Dazwischen Stillstand. Am Bahnsteig warten Männer in Anzügen auf den Zug, sie alle arbeiten in der städtischen Beschwerdestelle. Steife Oberlippe, keine Miene wird verzogen, auch später im Abteil nicht. Ein Scherz des neuen Kollegen mit eisigem Schweigen bestraft. Die ungeschriebenen Regeln der Bürokratie muss sich Peter Wakeling (Alex Sharp) an seinem ersten Arbeitstag erst noch aneignen, die Rituale der Kollegen etwa, die in diesem Mikrokosmos aus klackernden Schreibmaschinen, meterhohen Papieraktenstapeln und einem endlosen Labyrinth aus Türen, Schränken und Tischen nur kleine Rädchen im Getriebe sind.
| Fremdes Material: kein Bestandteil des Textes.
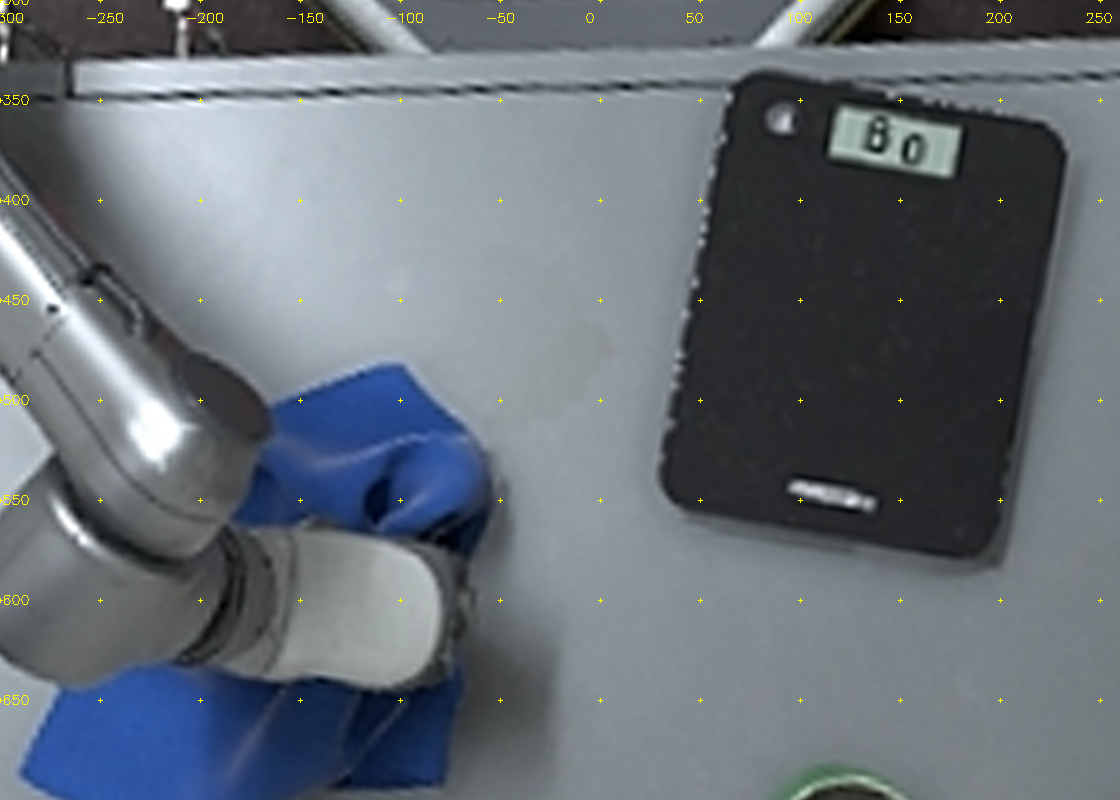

Geleitet wird die Abteilung vom mürrischen Eigenbrötler Mr Williams (Bill Nighy), der sich im Laufe der Jahre perfekt eingefügt hat. Doch dann erhält er eine Krebsdiagnose, nur wenige Monate bleiben ihm. Zunächst zögerlich beginnt Williams seinen Alltagstrott zu durchbrechen, ein bisschen Spaß zu haben. Ist das schon alles, womit will er sich von dieser Welt verabschieden? Er beschließt, sich für den Bau eines Spielplatzes in einer vernachlässigten Wohngegend einzusetzen, sein kleiner Beitrag zu etwas mehr Menschlichkeit. Bei alldem bleibt Williams stets still und würdevoll. Nighy haucht dieser verletzlichen, widersprüchlichen Figur mit subtilem Spiel Leben ein, lässt sie bei allen Schwächen sympathisch erscheinen.
»Living« ist eine Neuinterpretation von Akira Kurosawas Schwarz-Weiß-Drama »Ikiru« aus dem Jahr 1952, das selbst wiederum auf Tolstois Novelle »Der Tod des Iwan Illjitsch« von 1886 beruht. »Living« verlegt die Handlung ins London der frühen 1950er, was erstaunlich gut gelingt, auch weil der Film ansonsten der Vorlage recht treu bleibt. Das Drehbuch zu »Living« verfasste Literaturnobelpreisträger Kazuo Ishiguro, der als britischer Schriftsteller japanischer Herkunft – er wurde 1954 in Nagasaki geboren und kam als Fünfjähriger mit seinen Eltern nach Großbritannien – die Parallelen beider Kulturen wie kaum ein Zweiter herauszuarbeiten versteht. Es kursiert die Anekdote, dass Ishiguro viele Jahre lang vorschwebte, den Klassiker in englischer Sprache neu zu verfilmen mit dem britischen Schauspieler Bill Nighy in der Hauptrolle. Eines Nachts wollte es der Zufall, dass Ishiguro und seine Frau nach einer Party ein Taxi mit Nighy teilten. Der zurückhaltende Schriftsteller wagte es, die Gunst des Moments zu nutzen, und erzählte von seiner Idee. Nur hatte Nighy »Ikiru« nie gesehen, versprach aber, es nachzuholen. Und sagte dann sofort begeistert zu. Für ihre Leistungen wurden beide in diesem Jahr oscarnominiert.
Es ist nicht das erste Drehbuch des erklärten Kinofans Ishiguro, auch James Ivorys »The White Countess« (2005) stammte aus seiner Feder. Verfilmt wurden außerdem einige seiner Romane wie »Was vom Tage übrig blieb« und »Alles, was wir geben mussten«, die er allerdings nicht selbst adaptierte. Bei »Living« führte nun der Südafrikaner Oliver Hermanus Regie, der damit nach Filmen wie »Skoonheid« und zuletzt »Moffie« erstmals außerhalb seiner Heimat dreht. Er beweist großen Stilwillen, den er mit Gesellschaftskritik zu einem sehr berührenden, humanistischen Melodram zu verbinden versteht. Durch das klassische Kinoformat schafft Hermanus nicht nur eine adäquat nostalgische Anmutung, sondern auch eine beengende Atmosphäre, aus der sein Protagonist als bürokratischer Jedermann auszubrechen versucht. Am Ende gewinnt das System, wie immer, doch Williams hat einige Kinder glücklich gemacht. Und damit letztlich sich selbst. Die Schaukeln werden bleiben, wenn er schon lange nicht mehr ist.